Keep the Internet free

Mozione approvata

Mozione approvata all’assemblea della FICEDL

Contro il fascismo imperante, per l’autogestione delle reti e della vita

La recente vicenda che ha colpito Autistici/Inventati mette in evidenza come la protervia del potere non abbia più alcun limite. Il carattere autoritario-xenofobo-antiproletario-guerrafondaio-imperialista dell’amministrazione USA era già ben noto. Ma questo ulteriore passaggio — l’assimilazione di A/I ad un’organizzazione terroristica — segna ancora di più la arroganza con la quale il governo degli USA voglia colpire l’antifascismo. Infatti le sanzioni contro A/I prendono spunto dalla messa fuori legge di un’associazione informale come ANTIFA, identificata — forzando l’evidenza — come un’organizzazione terroristica. Antifa negli USA, come in tutto il mondo, non è un’organizzazione bensì un comune sentire (e agire) di tutte e tutti coloro che lottano in prima persona contro ogni forma di autoritarismo, per la più piena libertà e autonomia per tutte e tutti.

Questo lega le vicende attuali alle recenti vicende che hanno visto la persecuzione delle antifasciste e degli antifascisti in Ungheria, in Germania (vedi la persecuzione della Rote Hilfe) e in altre parti del mondo.

Colpire l’antifascismo è la traccia attraverso la quale molti governi vogliono colpire qualsiasi istanza attiva che si muova col metodo dell’autogestione e abbia come obiettivo la libertà e la giustizia sociale.

La solidarietà è la nostra arma per contrastare queste strategie. Contemporaneamente dobbiamo dedicare i nostri sforzi a comprendere come evolve lo scenario nel quale operiamo.

Ci vogliono ridurre alla clandestinità e, di conseguenza, al silenzio. Togliendoci l’accesso legittimo agli spazi pubblici del WEB e criminalizzando qualsiasi manifestazione pubblica.
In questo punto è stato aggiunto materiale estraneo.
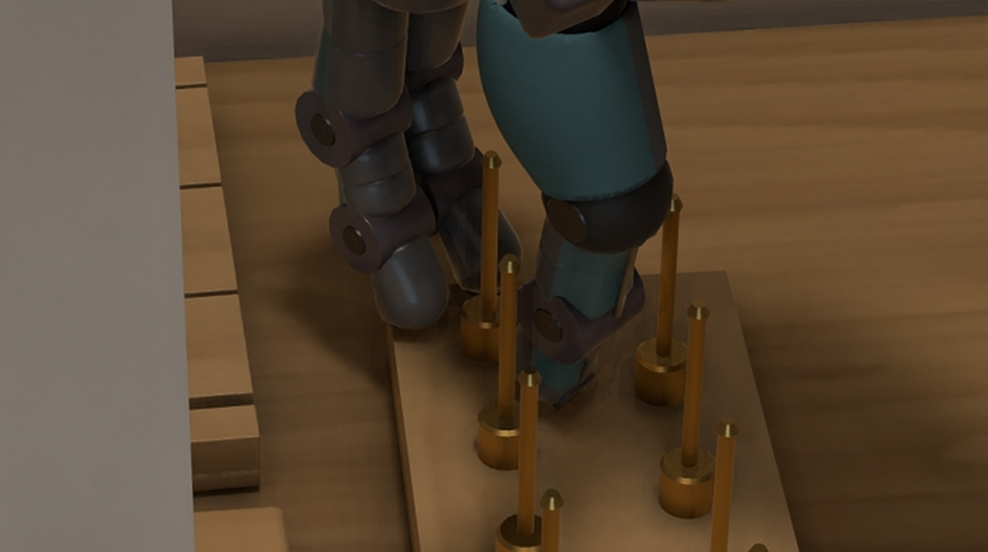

Denunciamo la crescente monopolizzazione di Internet da parte di pochi gruppi capitalisti che mettono a rischio la vita delle persone e del pianeta consumando e distruggendo le risorse naturali, mettendo in pericolo la natura solo per accumulare ulteriore ricchezza in modo disumano.

Tutto ciò avviene con la connivenza degli Stati, che assumono il ruolo di reprimere le resistenze sia all’interno delle reti che all’esterno, prestando supporto al capitale con le risorse sottratte alla società e attaccando i movimenti che cercano di difendere la salute e la vita di tutta l’umanità.
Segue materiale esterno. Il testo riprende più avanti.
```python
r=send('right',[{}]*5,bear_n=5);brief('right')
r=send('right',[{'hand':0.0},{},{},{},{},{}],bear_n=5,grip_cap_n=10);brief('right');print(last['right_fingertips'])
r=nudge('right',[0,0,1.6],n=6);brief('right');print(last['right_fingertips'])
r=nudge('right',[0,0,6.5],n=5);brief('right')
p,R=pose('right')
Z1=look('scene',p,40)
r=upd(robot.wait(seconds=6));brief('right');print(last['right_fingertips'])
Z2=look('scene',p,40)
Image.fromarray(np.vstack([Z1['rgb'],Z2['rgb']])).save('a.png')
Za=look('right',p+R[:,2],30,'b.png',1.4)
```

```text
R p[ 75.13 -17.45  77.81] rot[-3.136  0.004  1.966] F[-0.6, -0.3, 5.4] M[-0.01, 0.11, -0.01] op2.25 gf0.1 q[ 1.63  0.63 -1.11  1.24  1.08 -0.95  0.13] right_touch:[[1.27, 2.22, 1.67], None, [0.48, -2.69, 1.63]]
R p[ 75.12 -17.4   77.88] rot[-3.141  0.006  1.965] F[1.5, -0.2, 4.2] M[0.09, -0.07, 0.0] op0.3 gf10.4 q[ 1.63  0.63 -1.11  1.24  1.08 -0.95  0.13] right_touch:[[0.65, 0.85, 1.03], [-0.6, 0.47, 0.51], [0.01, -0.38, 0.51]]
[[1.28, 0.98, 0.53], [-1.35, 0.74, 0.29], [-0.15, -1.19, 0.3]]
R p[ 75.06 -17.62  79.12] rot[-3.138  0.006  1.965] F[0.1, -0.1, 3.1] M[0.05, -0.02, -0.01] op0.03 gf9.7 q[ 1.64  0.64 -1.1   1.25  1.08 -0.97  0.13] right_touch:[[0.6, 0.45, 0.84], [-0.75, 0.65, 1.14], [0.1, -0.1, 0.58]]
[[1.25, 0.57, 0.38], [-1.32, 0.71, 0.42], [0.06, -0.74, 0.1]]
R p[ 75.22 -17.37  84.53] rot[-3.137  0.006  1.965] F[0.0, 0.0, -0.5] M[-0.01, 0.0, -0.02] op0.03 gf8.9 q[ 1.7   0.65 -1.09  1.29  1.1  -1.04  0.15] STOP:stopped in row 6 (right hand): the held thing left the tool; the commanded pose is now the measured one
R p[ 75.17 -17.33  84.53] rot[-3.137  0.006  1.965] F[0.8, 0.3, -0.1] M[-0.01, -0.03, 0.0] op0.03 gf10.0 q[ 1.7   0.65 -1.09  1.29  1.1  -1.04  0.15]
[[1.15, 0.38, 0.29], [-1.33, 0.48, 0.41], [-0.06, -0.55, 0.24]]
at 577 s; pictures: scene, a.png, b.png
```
In questo quadro gli “anarchici” sono la ciliegina sulla torta, evocati in ogni contesto come l’apice del pericolo terrorista. Il nostro movimento ha già vissuto situazioni analoghe essendo stato spesso messo fuori legge, de iure o de facto, ma ha saputo resistere, combattere e rigenerarsi. Dopo 150 anni dal congresso di Saint-Imier, dopo 150 di persecuzioni e di repressione siamo ancora qui a sventolare le bandiere della libertà, della solidarietà e dell’eguaglianza.

Come anarchiche e anarchici, libertarie e libertari oggi riuniti per l’incontro della Federazione Internazionale dei Centri di Studi e di Documentazione Libertari (FICEDL) esprimiamo la nostra ardente solidarietà alle compagne ed ai compagni impegnati nel media-attivismo, nella creazione e gestione dei servizi di collegamento, espressione e manifestazione delle attività di tutto il movimento internazionale antiautoritario e libertario.

Ribadiamo il nostro impegno alla lotta contro ogni forma di fascismo, autoritarismo, nazionalismo.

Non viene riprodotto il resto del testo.